Un ansia de escaparnos de la vida y del mundo que encuentra
cada día unas horas de satisfacción cuando, efectivamente, caemos dormidos. Al
menos una parte de lo que somos aceptará la muerte para que esa insobornable
aspiración a la Nada y al olvido que nos es congénita acabe, por fin,
realizándose. De lo cual el mismo Cioran tenía vislumbres anticipatorios que le
llevaban a preguntarse: “¿Qué hombre, al mirarse al espejo en
penumbra, no ha tenido la impresión de encontrarse con el suicida que lleva
dentro?”. Es lo que, según Ortega, tiene perfectamente experimentado,
querido Vicente, el budista: “¿Qué es la vida para Buda? –se
preguntaba metiéndose en su piel– La vida es sed, es ansia, afán, deseo. No
es lograr, porque lo logrado se convierte automáticamente en punto de arranque
para un nuevo deseo. Mirada así la existencia, torrente de sed insaciable,
aparece como un puro mal y tiene sólo un valor absolutamente negativo. La única
actitud razonable ante ella es negarla. Si Buda no hubiese creído en la
doctrina tradicional de las reencarnaciones, su único dogma hubiese sido el
suicidio (...) ¿Cómo salvarse
de la vida, cómo burlar la cadena sin fin de los renacimientos? Esto es lo
único que debe preocupar (al budista), lo único que en la vida puede tener
valor: la huida, la fuga de la existencia, la aniquilación”
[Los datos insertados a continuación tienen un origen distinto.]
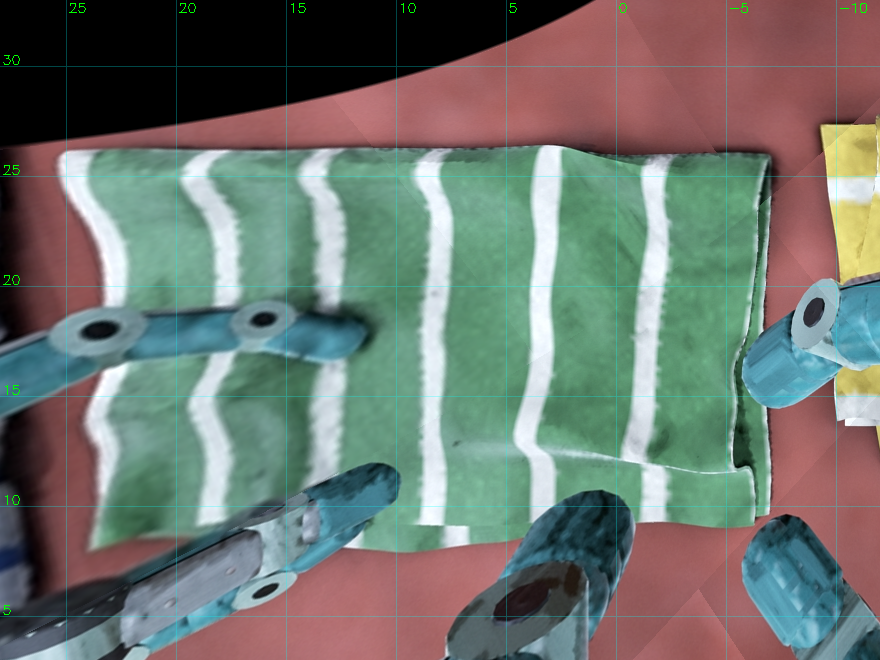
Y sin embargo, en vez de estar muertos, de rendirnos a esa enorme
fuerza gravitatoria que sobre nosotros ejercen la Nada y su lugarteniente el
Absurdo, vivimos. ¿Cómo explicar ese error, ese “…estado de no-suicidio llamado
ser” (Cioran)? Si “el no ser es más fácil que el ser, (porque)
en el ser hay siempre un esfuerzo” (María Zambrano), ¿por qué nos
empeñamos en optar por la solución difícil que es vivir? Si “la
nada es un bálsamo existencial” y “la vida (no es más que una) chulería de la
materia” (Cioran), ¿por qué no cedemos al poder de la inercia y
regresamos a aquel momento en el que no había nada que nos perturbase, en el
que aún no habían aparecido el desasosiego y la angustia?
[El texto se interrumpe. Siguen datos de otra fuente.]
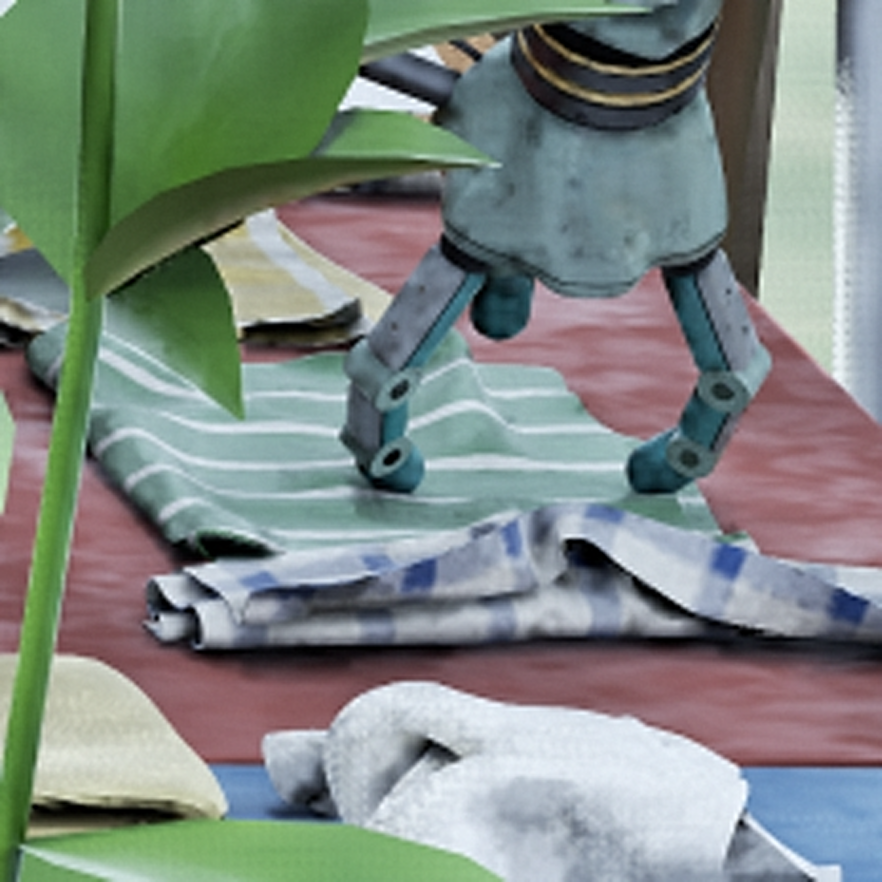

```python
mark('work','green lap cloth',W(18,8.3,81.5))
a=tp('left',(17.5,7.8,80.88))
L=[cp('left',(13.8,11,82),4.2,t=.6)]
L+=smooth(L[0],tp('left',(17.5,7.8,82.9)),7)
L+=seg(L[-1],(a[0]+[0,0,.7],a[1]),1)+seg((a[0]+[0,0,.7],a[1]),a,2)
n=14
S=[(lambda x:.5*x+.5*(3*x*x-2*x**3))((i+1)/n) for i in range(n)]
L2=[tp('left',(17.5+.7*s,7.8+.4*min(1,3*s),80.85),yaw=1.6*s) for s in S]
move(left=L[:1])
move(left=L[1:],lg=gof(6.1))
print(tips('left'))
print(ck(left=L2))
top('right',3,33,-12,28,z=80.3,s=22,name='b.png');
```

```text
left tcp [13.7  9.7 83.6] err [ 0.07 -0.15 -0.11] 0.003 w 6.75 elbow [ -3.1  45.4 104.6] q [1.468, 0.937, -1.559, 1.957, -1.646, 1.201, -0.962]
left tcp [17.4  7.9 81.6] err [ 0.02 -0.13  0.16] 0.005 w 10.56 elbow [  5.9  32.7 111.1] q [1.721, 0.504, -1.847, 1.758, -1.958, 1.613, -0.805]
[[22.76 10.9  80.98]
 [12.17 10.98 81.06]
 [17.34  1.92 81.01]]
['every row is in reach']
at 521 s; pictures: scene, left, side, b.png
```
Efectivamente, Ortega decía que “hay en cada cosa una aspiración
a ser más que materia, a ser lo que los físicos llaman fuerza viva”. La
vida es un (¿chulesco?) añadido, algo que se superpone a esa primordial
aspiración a no ser nada o, en su defecto, a ser solo materia inerte, que en
nosotros se manifiesta como desesperación, como renuncia a salir de nosotros
mismos, porque no habría eventualmente nada ahí afuera, en el universo, que
viniera a resolver lo que le falta a nuestro interior, tal y como dices,
Vicente, apoyándote en Swami Prajnampad y en Marco Aurelio. Cioran, que contaba
entre los componentes de su bagaje intelectual con la suficiente ironía y, a veces,
sarcasmo, utiliza a menudo el recurso de cambiar de bando cuando parece que ya
ha dicho todo lo que tenía que decir desde el bando contrario; y así, después
de parecer que, desesperado, se rinde al budismo nihilista, introduce este otro
tono en su discurso: “Lo que irrita en la desesperación es su
legitimidad, su evidencia, su ‘documentación’: puro reportaje. Considérese, por
el contrario, la esperanza, su generosidad en el error, su manía de fantasear, su rechazo del acontecimiento: una aberración,
una ficción. Y es en esa aberración en lo que consiste la vida y de esa ficción
de lo que se alimenta”. El sarcasmo asoma en esta otra reflexión: “Abro
una antología de textos religiosos y caigo de entrada sobre esta frase de Buda:
‘Ningún objeto merece ser deseado’. –Cierro inmediatamente el libro, pues tras
eso, ¿qué leer?”.
Ciertamente, para Cioran, en cierto sentido (no se sabe
hasta qué punto irónico), tomar partido por la vida es optar por el error, por
el autoengaño. Consecuentemente, “la lucidez es el resultado de una mengua de
vitalidad, como cualquier falta de ilusión. Darse cuenta de algo va en contra
de la vida; tenerlo claro, todavía más. Se es mientras no se sabe que se es.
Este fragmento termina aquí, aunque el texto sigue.